Falkner v. Bank of the Southeast

Defendant appeals from the dismissal of his counterclaim.

The dispositive issue is whether § 5-19-3, Code of Ala. 1975 (Mini-Code), interest rates apply to what defendant terms "nonconsumer" loans. The Circuit Court of Jefferson County determined as a matter of law that Mini-Code interest rates do apply to "nonconsumer" loans and dismissed the defendant's counterclaim. We affirm.

Plaintiff sued defendant for the balance due, after default, on two notes executed for the purchase of an automobile. Defendant denied liability and filed a counterclaim on a third note. The counterclaim was designated as a class action. Defendant alleged that the interest charged on this note was usurious because the automobile was purchased in a credit sale for business use and not for consumer use. Put another way, defendant argues that § 8-8-1, Code of Ala. 1975, is the controlling statute where a loan for business purposes is involved and that therefore the higher interest rate allowed under § 5-19-3 is usurious in such a transaction. Defendant claimed recovery for such non-allowable interest.

Section 5-19-3, in pertinent part, states:

(a) The maximum finance charge for any loan or forbearance and for any credit sale, except under open-end credit plans, may equal but may not exceed the greater of the following: (Emphasis supplied.)

Defendant, through able counsel, urges this court to hold §5-19-3 does not apply in this instance. This, we are not prepared to do.
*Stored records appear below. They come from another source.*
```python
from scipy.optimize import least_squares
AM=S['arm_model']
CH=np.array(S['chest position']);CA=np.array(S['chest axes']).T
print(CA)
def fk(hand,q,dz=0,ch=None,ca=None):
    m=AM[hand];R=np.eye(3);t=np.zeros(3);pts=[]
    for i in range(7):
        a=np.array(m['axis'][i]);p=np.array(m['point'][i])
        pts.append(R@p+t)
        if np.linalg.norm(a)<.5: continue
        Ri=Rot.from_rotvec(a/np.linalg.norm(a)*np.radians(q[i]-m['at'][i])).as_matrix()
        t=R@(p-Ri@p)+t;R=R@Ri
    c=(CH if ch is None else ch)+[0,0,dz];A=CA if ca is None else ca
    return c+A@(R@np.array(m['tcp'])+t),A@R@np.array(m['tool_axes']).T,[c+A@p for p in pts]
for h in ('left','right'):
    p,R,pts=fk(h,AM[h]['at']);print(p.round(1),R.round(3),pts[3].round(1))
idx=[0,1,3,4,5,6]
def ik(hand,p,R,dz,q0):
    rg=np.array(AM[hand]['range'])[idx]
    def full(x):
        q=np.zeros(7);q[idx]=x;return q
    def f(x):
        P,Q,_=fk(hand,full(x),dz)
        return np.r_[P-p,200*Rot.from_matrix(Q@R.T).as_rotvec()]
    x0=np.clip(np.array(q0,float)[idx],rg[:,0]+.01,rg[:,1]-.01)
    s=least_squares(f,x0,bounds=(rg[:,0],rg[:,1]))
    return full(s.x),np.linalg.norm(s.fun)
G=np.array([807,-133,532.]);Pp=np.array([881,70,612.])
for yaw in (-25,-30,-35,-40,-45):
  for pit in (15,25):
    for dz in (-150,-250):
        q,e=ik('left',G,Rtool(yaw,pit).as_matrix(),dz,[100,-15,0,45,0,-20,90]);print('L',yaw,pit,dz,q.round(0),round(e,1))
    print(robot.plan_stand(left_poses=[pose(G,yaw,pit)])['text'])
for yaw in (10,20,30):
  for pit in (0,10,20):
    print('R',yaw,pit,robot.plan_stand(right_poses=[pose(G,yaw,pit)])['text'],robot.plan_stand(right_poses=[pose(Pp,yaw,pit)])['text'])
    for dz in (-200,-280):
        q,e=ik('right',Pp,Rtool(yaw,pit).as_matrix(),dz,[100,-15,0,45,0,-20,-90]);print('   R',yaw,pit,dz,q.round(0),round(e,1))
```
The plain language of § 5-19-3 indicates that it applies to any loan and any credit sale made by a creditor as defined in the Mini-Code. It does not matter whether the debt is for business purposes or personal use. Therefore, defendant's contention is without merit. It is well settled that where statutory language is plain and unambiguous, the statute should be given the meaning therein plainly expressed. See, MobileCounty Republican Executive Committee v. Mandeville, Ala.,363 So.2d 754 (1978).

Some sections of the Mini-Code are expressly limited to what can be termed consumer or non-business transactions. On the other hand, a number of its sections, in addition to § 5-19-3, are not so limited. Had the legislature intended for § 5-19-3 to be limited to consumer transactions, it would have so stated.

Analogously, this court recently decided that the Mini-Code applies to state-chartered credit unions. McCartha v. Iron andSteel Credit Union, Ala.Civ.App., 373 So.2d 328 (1979). Our conclusion was based upon § 5-19-1 (3) which states the provisions of the Mini-Code shall apply to any creditor. As the same broad language is used in § 5-19-3 it would be obviously inconsistent for us to construe it to cover only consumer loans.

In McCartha, supra, we were also faced with an inherent conflict between two statutes regulating interest rates. We there held that § 5-19-3 impliedly repealed those provisions of the Credit Union Act controlling the maximum legal interest state-chartered credit unions could charge. See, § 5-17-18, Code of Ala. 1975.

In deciding McCartha, we turned to Fletcher v. TuscaloosaFederal Savings Loan Ass'n., 294 Ala. 173, 314 So.2d 51 (1975), where the Supreme Court of Alabama held that § 5-19-3 repealed by implication the repugnant provisions of § 8-8-1 as regards real estate mortgage loans. There, as here, we find the logic of Justice Almon compelling. He stated:

[T]he legislature intended the "finance charge" provision of the Mini-Code to be the sole indicia of what constitutes the maximum legal amount allowable for the use of money loaned thereunder . . . 294 Ala. at 178, 314 So.2d at 55.

Clearly, the loan transaction in the instant case comes within the purview of § 5-19-3. If this type of transaction was once controlled by § 8-8-1, that is no longer true.

Certain constitutional questions raised by one of the amicuscuriae are not properly before this court and will not be considered. *Page 179

This case is due to be affirmed.

AFFIRMED.

WRIGHT, P.J., and BRADLEY, J., concur.